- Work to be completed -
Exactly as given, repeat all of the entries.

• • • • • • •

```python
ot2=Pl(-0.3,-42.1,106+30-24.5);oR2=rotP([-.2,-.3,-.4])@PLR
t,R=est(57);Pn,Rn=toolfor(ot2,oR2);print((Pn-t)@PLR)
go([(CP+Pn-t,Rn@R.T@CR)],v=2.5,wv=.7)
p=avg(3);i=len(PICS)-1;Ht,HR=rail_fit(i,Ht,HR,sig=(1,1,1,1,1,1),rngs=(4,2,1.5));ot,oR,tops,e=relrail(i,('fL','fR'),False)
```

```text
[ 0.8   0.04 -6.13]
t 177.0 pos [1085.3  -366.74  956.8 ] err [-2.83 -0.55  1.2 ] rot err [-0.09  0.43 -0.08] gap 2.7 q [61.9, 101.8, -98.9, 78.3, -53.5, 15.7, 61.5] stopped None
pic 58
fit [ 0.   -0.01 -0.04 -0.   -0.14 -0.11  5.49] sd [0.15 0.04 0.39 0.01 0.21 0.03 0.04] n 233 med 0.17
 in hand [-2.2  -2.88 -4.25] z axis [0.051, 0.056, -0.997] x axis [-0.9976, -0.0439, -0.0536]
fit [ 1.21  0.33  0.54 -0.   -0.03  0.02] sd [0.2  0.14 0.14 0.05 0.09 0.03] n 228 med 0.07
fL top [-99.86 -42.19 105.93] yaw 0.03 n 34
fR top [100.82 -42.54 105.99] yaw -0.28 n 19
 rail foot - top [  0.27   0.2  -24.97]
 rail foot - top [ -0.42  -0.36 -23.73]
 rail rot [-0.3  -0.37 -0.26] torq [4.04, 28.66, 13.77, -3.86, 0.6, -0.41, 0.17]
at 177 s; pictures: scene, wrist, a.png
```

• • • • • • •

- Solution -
```python
ot2=Pl(-0.3,-42.1,106+30-24.5);oR2=rotP([-.2,-.3,-.4])@PLR
t,R=est(57);Pn,Rn=toolfor(ot2,oR2);print((Pn-t)@PLR)
go([(CP+Pn-t,Rn@R.T@CR)],v=2.5,wv=.7)
p=avg(3);i=len(PICS)-1;Ht,HR=rail_fit(i,Ht,HR,sig=(1,1,1,1,1,1),rngs=(4,2,1.5));ot,oR,tops,e=relrail(i,('fL','fR'),False)
```

```text
[ 0.8   0.04 -6.13]
t 177.0 pos [1085.3  -366.74  956.8 ] err [-2.83 -0.55  1.2 ] rot err [-0.09  0.43 -0.08] gap 2.7 q [61.9, 101.8, -98.9, 78.3, -53.5, 15.7, 61.5] stopped None
pic 58
fit [ 0.   -0.01 -0.04 -0.   -0.14 -0.11  5.49] sd [0.15 0.04 0.39 0.01 0.21 0.03 0.04] n 233 med 0.17
 in hand [-2.2  -2.88 -4.25] z axis [0.051, 0.056, -0.997] x axis [-0.9976, -0.0439, -0.0536]
fit [ 1.21  0.33  0.54 -0.   -0.03  0.02] sd [0.2  0.14 0.14 0.05 0.09 0.03] n 228 med 0.07
fL top [-99.86 -42.19 105.93] yaw 0.03 n 34
fR top [100.82 -42.54 105.99] yaw -0.28 n 19
 rail foot - top [  0.27   0.2  -24.97]
 rail foot - top [ -0.42  -0.36 -23.73]
 rail rot [-0.3  -0.37 -0.26] torq [4.04, 28.66, 13.77, -3.86, 0.6, -0.41, 0.17]
at 177 s; pictures: scene, wrist, a.png
```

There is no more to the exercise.